10 reasons CFOs are saying goodbye to their roles

Last year, chief financial officers (CFOs) left their roles at the fastest rate in six years, according to a report by executive search firm Russell Reynolds Associates. For business students aspiring to finance leadership roles, this data offers insight into the evolving pressures at the top—and what it might take to succeed.
What’s Driving CFO Turnover?
More than 15% of CFOs at the world’s largest listed companies left their posts in 2024.
Ten potential reasons for this high turnover include:
1. Digital Transformation Fatigue
CFOs are expected to lead finance digitalisation—from AI-driven forecasting to ERP overhauls. The constant pace of tech change can be exhausting, especially for those nearing retirement.
2. Evolving Role Expectations
CFOs are no longer just number-crunchers. They’re expected to be strategic advisors, ESG champions, and crisis communicators. Some may feel the role has outgrown their skill set or appetite.
3. Talent Shortages and Team Gaps
Leading a finance function with critical skill gaps (e.g., data analytics, sustainability reporting) can make the job harder. It’s tough to be effective without the right support.
4. Compensation Pressures
In some sectors, CFOs may feel underpaid compared to CEOs or peers in high-demand industries like tech and private equity—especially given the risk and visibility of their role.
5. Regulatory Burden
The expanding landscape of global regulation—around tax, sustainability, and financial reporting—adds complexity and personal liability. Some may leave before the rules tighten further.

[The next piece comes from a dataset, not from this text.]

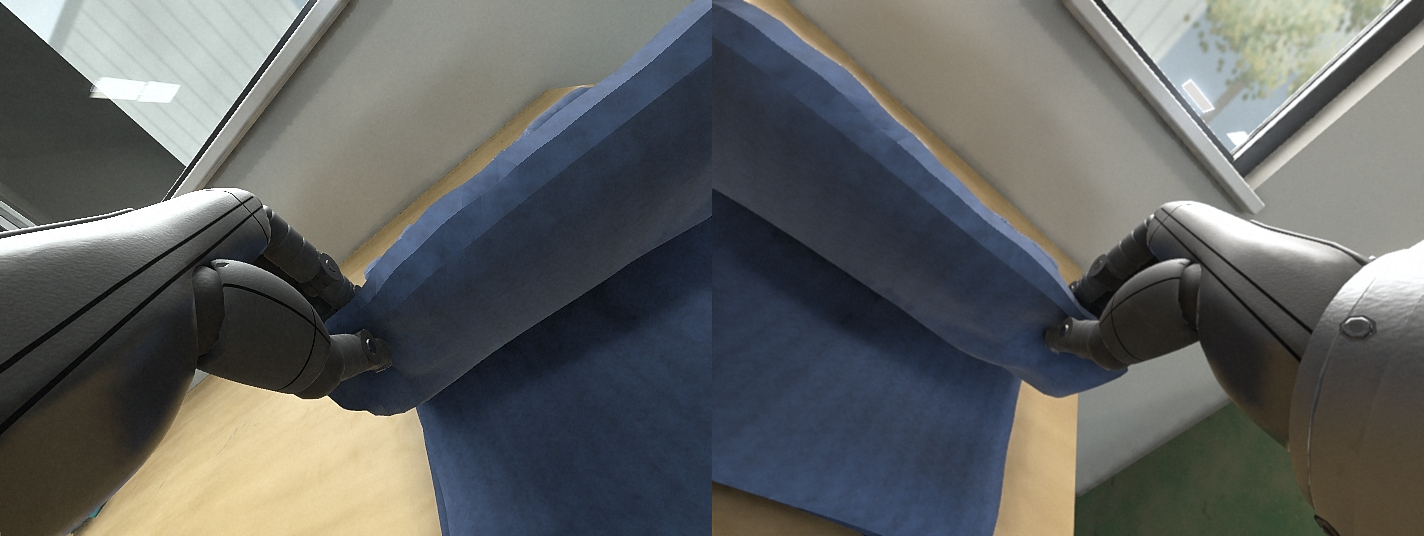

6. Post-Pandemic Reassessment
Like many professionals, CFOs may have used the pandemic as a moment to reassess priorities—opting for early retirement, board roles, or portfolio careers that offer more flexibility.
7. Succession Planning in Motion
Some companies are actively refreshing their leadership benches. Boards may view internal CFO succession as a chance to build pipeline for future CEOs.
8. Geopolitical Uncertainty
Global tensions—from China-US relations to the Ukraine conflict—have increased the complexity of global operations. CFOs managing cross-border finance may find this too demanding.
9. Public Scrutiny
There’s increasing public and internal scrutiny over diversity, ethics, and transparency. CFOs may feel like they’re under a microscope more than ever.
10. M&A Activity and Restructuring
Mergers, acquisitions, and business model pivots often lead to leadership changes. CFOs may exit as part of restructuring, or due to cultural mismatch post-deal.
Where Are CFOs Going?
Interestingly, not all CFOs are bowing out under pressure. Some are moving up. A third of departing CFOs in 2024 became CEOs or company presidents. Another 54% transitioned into board or advisory roles—the highest number in six years.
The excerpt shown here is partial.